Anorexia experts think neither the ego-centrism nor the isolation are very good for us, so we’re always being told (a little sharply, sometimes) that we’re not the only ones.
In fact, I tend to assume the opposite, that my experience, or way of thinking is universally held. I’m nothing special, intellectually, so insights I’ve come by are presumably easily acquired and thus available to all.
This can make me even more rigid. I just can’t understand why people could hold such nonsensical positions. It seems perverse. I have to take myself step by step through their thought processes, if I’m to make sense of them, the way Temple Grandin has to rationally deduce other people’s emotions. So, I might think about believers in aroma-therapy, “I haven’t experienced most science first hand. I simply accept the statements of confident authority figures, whose words seem to chime with my general philosophy of life and assume that the mechanisms, themselves, marry up somewhere beyond my understanding. That’s the same for them…” But who has the time for this, day to day?
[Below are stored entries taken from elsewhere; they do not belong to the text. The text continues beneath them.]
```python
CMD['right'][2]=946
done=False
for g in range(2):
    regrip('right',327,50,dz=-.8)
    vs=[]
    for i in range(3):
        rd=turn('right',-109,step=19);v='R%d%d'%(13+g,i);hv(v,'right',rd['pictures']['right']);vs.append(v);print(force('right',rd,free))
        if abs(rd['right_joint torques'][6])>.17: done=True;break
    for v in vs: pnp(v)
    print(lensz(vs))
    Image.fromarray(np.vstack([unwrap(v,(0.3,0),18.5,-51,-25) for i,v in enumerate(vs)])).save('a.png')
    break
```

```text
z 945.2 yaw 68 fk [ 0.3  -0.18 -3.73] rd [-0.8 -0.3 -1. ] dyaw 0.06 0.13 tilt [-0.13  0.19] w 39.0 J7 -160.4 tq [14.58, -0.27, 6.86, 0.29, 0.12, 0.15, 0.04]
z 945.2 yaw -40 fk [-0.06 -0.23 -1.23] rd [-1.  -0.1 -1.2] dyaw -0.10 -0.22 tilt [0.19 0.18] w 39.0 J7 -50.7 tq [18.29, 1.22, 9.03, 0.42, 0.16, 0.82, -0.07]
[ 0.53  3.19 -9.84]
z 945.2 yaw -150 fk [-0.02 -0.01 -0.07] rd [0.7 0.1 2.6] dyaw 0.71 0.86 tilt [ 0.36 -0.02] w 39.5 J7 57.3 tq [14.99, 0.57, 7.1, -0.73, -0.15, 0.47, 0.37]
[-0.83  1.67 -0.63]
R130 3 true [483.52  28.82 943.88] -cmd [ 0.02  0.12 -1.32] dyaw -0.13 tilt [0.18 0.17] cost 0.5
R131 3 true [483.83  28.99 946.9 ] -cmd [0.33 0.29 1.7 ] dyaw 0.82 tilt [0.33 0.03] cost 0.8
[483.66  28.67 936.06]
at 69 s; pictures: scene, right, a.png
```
This attitude can be most damaging to my relationships when I project my sense of inner fraudulence onto other people. I’m afflicted by a strange inner unreality. I feel there’s an insincerity about everything I say. Hence my tendency to say, “apparently I’ve got “anorexia”!”
In the language of the day, I’m “not in touch with my feelings”. I’m the typical bewildered male at the funeral wondering why he’s not crying. I‘m forced to act out my own emotions; I am my own puppet and puppet-master, my own mask with nothing behind it: a walking identity crisis.
This can leave me horribly cynical towards other people. Whenever anyone claims any condition or mental state, the nasty internal goblin-version of me whispers, “Really?” with cynically raised goblin-eyebrows. I hate this about myself. I try to stifle it; I wrestle with it all the time and never admit to it. I explain to myself why they deserve to be believed; point out to myself that I have no grounds to disbelieve them, that trust is an act of grace and courage. Always, I am sympathetic and supportive and hide this alienation from them, which I know comes from a profound alienation from myself.
 Dr Mary Temple Grandin, an expert in Animal Behaviour, is also a spokesperson for people with autism and is famed for her ability to communicate the experience of living (and thinking) with that condition.